Journal of Molecular Biology, volume 337, issue 4, pages 905-915

Very Fast Folding and Association of a Trimerization Domain from Bacteriophage T4 Fibritin

Publication typeJournal Article
Publication date2004-04-01
Quartile SCImago
Q1
Quartile WOS
Q1
Impact factor5.6
ISSN00222836, 10898638
Molecular Biology
Structural Biology
Abstract
The foldon domain constitutes the C-terminal 30 amino acid residues of the trimeric protein fibritin from bacteriophage T4. Its function is to promote folding and trimerization of fibritin. We investigated structure, stability and folding mechanism of the isolated foldon domain. The domain folds into the same trimeric beta-propeller structure as in fibritin and undergoes a two-state unfolding transition from folded trimer to unfolded monomers. The folding kinetics involve several consecutive reactions. Structure formation in the region of the single beta-hairpin of each monomer occurs on the submillisecond timescale. This reaction is followed by two consecutive association steps with rate constants of 1.9(+/-0.5)x10(6)M(-1)s(-1) and 5.4(+/-0.3)x10(6)M(-1)s(-1) at 0.58 M GdmCl, respectively.

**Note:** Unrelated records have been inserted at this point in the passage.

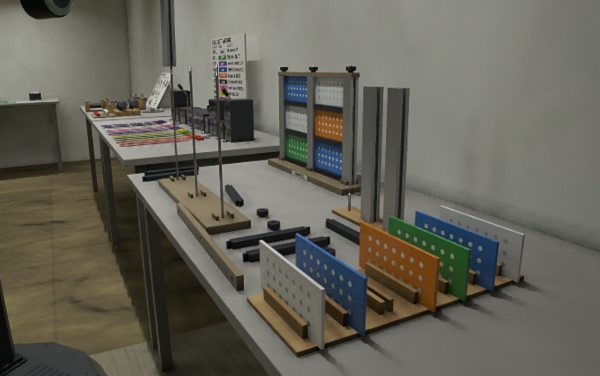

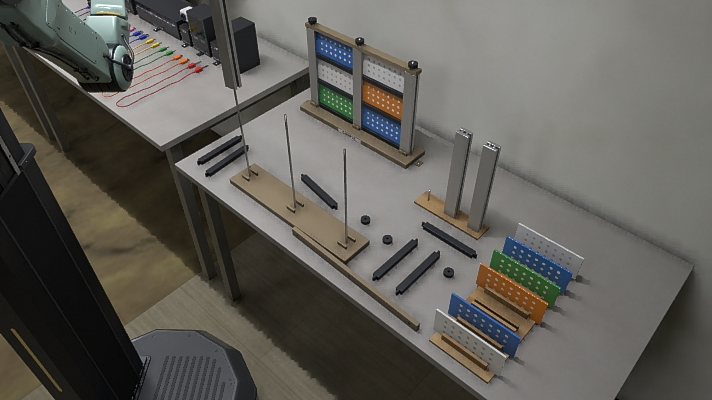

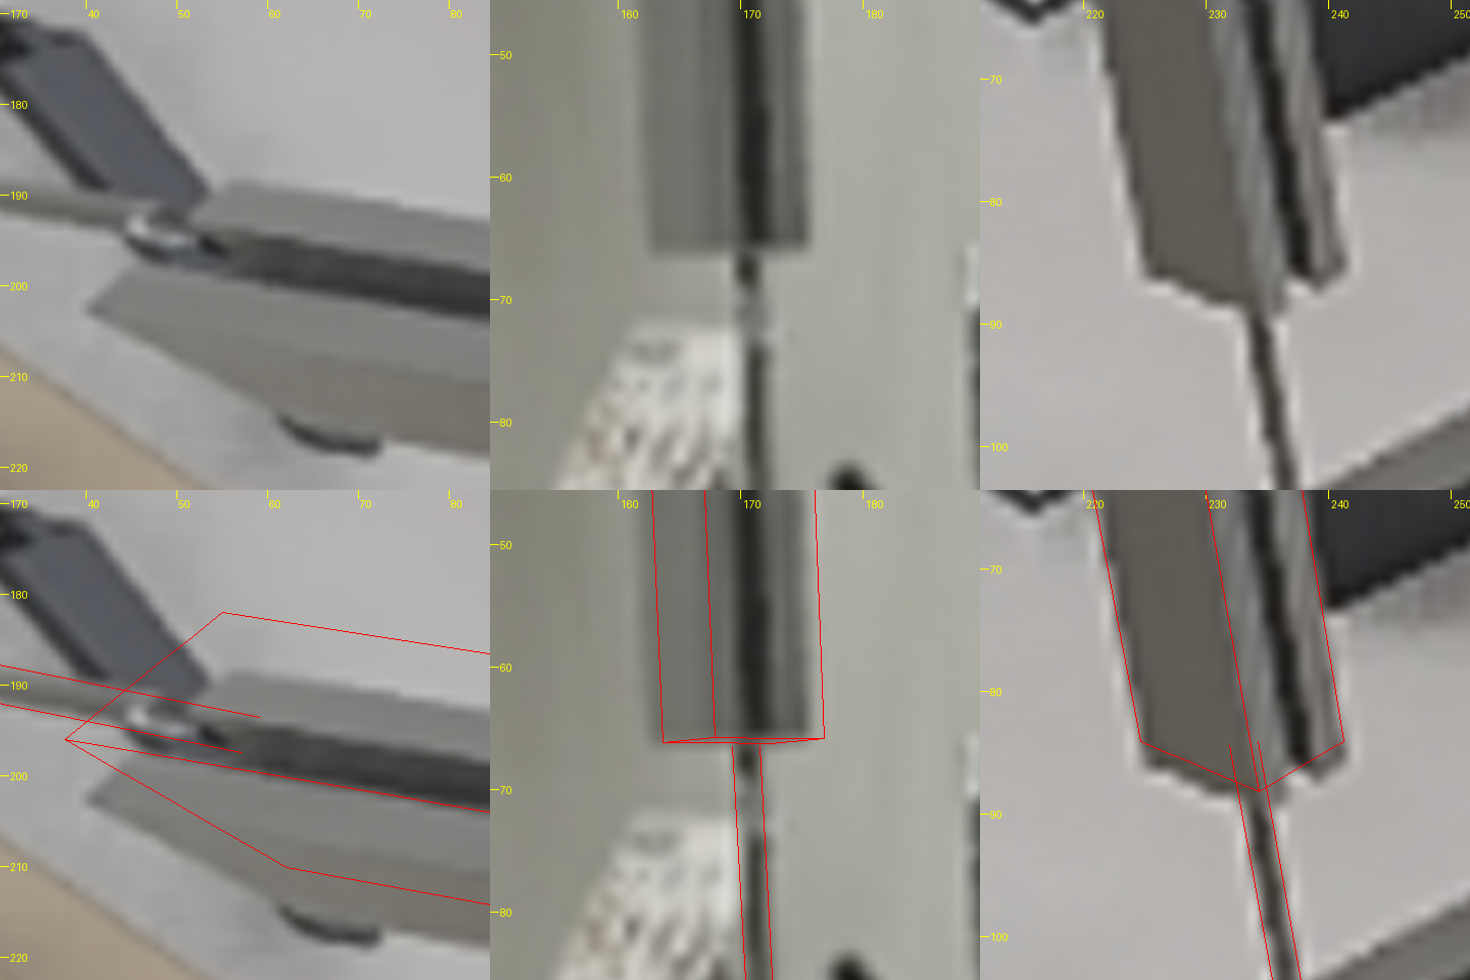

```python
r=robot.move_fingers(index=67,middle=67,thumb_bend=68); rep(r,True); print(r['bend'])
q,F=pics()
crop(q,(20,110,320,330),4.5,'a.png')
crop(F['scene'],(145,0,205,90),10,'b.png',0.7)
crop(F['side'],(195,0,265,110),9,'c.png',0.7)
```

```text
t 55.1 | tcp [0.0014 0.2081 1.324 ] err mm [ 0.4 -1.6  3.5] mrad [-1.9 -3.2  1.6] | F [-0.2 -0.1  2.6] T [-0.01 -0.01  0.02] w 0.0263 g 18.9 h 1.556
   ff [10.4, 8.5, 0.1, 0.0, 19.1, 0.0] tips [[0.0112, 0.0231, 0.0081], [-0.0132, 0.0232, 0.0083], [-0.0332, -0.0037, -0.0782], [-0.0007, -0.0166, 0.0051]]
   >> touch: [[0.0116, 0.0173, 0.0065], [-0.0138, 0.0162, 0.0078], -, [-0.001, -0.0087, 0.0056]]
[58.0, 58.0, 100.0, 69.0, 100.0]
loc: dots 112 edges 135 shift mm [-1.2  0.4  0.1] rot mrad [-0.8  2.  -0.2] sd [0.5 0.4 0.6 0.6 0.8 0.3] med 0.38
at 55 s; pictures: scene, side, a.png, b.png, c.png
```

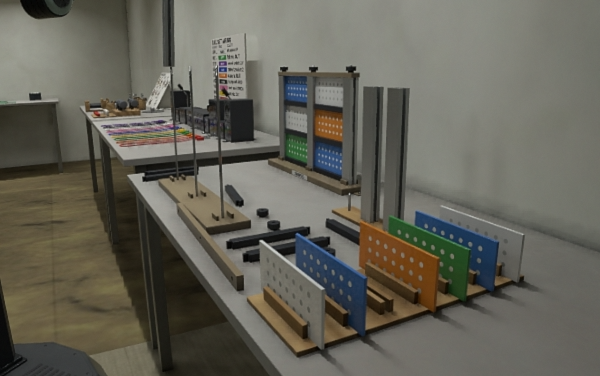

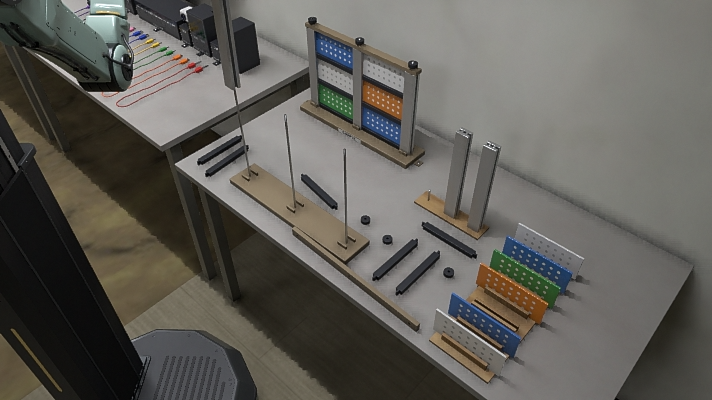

This is similar to the fastest reported bimolecular association reactions for folding of dimeric proteins. At low concentrations of protein, folding shows apparent third-order kinetics. At high concentrations of protein, the reaction becomes almost independent of protein concentrations with a half-time of about 3 ms, indicating that a first-order folding step from a partially folded trimer to the native protein (k=210 +/- 20 s(-1)) becomes rate-limiting. Our results suggest that all steps on the folding/trimerization pathway of the foldon domain are evolutionarily optimized for rapid and specific initiation of trimer formation during fibritin assembly. The results further show that beta-hairpins allow efficient and rapid protein-protein interactions during folding.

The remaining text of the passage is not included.